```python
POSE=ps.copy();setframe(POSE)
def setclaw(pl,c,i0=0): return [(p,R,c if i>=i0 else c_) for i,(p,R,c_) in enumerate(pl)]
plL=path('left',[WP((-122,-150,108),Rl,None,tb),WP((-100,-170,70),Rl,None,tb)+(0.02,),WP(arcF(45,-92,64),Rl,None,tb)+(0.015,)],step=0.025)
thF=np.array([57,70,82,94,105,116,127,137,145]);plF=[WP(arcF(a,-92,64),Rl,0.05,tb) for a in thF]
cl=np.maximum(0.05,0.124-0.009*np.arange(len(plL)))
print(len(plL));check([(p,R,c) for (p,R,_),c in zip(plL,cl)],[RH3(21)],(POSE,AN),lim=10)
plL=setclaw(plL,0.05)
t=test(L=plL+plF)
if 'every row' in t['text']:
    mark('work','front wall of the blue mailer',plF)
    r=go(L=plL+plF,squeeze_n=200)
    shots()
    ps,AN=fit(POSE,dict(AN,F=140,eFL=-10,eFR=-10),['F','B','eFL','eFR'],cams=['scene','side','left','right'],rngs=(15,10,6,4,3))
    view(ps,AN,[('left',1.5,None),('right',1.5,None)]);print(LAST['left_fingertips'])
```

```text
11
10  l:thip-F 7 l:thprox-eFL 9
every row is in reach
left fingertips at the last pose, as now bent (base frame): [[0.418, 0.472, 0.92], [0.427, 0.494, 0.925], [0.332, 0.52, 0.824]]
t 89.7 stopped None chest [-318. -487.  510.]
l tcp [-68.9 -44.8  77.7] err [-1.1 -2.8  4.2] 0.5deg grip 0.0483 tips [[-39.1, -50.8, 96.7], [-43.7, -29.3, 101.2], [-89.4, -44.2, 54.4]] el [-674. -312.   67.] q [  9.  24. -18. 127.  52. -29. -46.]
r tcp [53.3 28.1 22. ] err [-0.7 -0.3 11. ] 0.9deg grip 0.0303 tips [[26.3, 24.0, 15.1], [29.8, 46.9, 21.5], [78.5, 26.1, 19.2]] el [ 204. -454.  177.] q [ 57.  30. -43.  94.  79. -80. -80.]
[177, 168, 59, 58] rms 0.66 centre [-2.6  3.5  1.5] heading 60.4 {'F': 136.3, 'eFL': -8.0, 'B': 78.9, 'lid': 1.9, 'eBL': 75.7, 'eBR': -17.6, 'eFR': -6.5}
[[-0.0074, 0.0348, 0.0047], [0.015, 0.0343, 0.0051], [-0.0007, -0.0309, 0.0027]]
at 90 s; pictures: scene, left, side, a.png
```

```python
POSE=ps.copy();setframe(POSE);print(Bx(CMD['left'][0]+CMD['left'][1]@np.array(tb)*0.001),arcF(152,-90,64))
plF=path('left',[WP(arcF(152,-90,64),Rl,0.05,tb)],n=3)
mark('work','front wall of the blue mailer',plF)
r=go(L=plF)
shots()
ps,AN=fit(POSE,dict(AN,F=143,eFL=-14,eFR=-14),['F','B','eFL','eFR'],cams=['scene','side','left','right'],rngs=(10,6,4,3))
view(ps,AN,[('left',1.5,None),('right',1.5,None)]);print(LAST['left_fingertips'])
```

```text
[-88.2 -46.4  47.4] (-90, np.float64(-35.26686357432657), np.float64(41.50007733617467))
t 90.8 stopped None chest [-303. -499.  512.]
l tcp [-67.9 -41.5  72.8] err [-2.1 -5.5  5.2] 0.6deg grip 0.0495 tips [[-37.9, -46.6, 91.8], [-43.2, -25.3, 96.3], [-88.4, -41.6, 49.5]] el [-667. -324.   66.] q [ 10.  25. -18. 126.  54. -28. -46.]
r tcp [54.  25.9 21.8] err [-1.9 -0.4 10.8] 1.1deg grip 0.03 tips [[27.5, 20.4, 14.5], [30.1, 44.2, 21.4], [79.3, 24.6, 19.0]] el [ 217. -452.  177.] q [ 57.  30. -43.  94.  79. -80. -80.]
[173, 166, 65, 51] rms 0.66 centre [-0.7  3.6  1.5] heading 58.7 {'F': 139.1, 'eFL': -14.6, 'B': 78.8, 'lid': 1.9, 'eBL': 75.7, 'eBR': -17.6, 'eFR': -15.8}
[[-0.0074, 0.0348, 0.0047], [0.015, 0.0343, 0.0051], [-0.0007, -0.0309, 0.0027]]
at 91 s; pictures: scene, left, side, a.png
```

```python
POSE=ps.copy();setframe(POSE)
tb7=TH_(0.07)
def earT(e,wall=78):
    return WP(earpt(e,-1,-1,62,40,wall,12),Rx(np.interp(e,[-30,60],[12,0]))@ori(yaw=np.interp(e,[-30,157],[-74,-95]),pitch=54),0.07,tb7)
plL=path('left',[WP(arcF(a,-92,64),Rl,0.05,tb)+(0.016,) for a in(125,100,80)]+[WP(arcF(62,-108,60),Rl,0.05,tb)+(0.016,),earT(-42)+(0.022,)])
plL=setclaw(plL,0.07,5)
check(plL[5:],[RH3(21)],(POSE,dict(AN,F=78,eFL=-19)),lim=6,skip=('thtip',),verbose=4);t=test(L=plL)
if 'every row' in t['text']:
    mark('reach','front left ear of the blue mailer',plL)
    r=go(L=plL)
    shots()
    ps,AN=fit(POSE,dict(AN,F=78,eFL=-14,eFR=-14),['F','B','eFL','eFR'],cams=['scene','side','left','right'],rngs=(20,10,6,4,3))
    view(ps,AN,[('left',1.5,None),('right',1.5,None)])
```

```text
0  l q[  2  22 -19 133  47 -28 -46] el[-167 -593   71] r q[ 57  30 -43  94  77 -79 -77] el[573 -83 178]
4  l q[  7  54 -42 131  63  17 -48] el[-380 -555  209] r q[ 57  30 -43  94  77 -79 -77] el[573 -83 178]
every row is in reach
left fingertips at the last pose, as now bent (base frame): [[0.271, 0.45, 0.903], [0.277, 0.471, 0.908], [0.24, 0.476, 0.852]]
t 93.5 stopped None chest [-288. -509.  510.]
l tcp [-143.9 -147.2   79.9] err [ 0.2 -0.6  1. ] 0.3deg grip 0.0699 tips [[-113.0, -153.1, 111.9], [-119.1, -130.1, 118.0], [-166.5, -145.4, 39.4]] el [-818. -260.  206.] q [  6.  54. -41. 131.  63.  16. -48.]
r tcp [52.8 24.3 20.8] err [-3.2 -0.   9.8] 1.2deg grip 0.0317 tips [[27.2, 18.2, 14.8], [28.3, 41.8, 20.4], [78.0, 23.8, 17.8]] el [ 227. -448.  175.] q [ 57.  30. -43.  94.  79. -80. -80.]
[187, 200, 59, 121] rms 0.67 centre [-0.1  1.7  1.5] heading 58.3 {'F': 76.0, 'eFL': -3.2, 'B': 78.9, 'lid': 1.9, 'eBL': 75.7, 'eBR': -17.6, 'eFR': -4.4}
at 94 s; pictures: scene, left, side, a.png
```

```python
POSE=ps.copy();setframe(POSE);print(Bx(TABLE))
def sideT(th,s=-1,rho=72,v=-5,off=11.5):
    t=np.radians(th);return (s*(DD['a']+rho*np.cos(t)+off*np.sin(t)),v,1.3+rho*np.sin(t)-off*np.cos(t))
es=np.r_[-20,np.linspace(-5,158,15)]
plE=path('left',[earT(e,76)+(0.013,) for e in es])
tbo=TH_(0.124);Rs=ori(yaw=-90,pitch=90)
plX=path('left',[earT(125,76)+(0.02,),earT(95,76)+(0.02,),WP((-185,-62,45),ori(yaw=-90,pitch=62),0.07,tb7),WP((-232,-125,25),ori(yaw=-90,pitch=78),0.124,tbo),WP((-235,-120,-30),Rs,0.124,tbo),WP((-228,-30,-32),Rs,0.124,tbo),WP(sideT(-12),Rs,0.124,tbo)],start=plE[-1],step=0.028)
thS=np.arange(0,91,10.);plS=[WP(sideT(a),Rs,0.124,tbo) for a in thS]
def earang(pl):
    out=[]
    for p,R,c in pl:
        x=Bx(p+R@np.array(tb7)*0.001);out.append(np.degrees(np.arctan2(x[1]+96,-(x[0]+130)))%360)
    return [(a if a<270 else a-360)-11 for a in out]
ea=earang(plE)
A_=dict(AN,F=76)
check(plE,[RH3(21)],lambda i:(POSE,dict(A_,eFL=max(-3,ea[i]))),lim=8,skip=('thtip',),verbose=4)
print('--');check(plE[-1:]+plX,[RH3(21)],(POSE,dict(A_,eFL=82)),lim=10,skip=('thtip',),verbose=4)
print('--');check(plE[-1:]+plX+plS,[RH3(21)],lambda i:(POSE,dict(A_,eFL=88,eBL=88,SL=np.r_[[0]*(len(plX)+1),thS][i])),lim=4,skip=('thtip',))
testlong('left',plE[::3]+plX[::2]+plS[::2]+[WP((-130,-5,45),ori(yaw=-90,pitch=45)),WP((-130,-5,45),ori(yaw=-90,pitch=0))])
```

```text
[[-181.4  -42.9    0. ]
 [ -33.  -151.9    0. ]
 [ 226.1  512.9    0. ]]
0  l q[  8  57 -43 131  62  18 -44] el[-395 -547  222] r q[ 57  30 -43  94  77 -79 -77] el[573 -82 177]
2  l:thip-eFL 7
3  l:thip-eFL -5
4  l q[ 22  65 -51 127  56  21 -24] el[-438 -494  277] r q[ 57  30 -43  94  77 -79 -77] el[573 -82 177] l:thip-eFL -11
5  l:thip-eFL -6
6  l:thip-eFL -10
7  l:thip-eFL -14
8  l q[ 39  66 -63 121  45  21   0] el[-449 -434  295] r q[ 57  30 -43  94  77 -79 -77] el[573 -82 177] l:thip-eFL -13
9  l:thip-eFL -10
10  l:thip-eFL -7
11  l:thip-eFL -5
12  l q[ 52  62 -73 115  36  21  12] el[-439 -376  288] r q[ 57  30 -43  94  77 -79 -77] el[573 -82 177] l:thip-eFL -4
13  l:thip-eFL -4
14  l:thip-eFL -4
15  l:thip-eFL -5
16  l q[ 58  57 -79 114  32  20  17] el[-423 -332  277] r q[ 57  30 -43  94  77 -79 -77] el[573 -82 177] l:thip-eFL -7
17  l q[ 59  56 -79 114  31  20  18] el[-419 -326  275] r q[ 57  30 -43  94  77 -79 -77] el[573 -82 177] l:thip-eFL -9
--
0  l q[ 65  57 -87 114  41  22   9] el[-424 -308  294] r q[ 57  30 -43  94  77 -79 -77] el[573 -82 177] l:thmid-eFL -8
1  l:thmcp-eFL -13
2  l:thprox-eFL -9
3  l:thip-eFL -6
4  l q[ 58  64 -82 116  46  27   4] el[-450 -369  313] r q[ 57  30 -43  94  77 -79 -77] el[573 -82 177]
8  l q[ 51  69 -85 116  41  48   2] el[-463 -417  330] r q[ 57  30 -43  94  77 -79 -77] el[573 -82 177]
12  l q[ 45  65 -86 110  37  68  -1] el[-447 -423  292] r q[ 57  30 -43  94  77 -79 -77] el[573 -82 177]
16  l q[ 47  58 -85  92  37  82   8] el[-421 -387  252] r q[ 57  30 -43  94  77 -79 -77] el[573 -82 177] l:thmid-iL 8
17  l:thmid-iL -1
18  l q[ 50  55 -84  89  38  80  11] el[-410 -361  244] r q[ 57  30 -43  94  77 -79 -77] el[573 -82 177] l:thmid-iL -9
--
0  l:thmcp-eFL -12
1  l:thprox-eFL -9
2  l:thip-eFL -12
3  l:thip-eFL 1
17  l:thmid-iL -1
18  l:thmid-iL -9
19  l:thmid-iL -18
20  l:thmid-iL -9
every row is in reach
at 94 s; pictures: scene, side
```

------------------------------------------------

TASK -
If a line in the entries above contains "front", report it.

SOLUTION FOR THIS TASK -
    mark('work','front wall of the blue mailer',plF)
mark('work','front wall of the blue mailer',plF)
    mark('reach','front left ear of the blue mailer',plL)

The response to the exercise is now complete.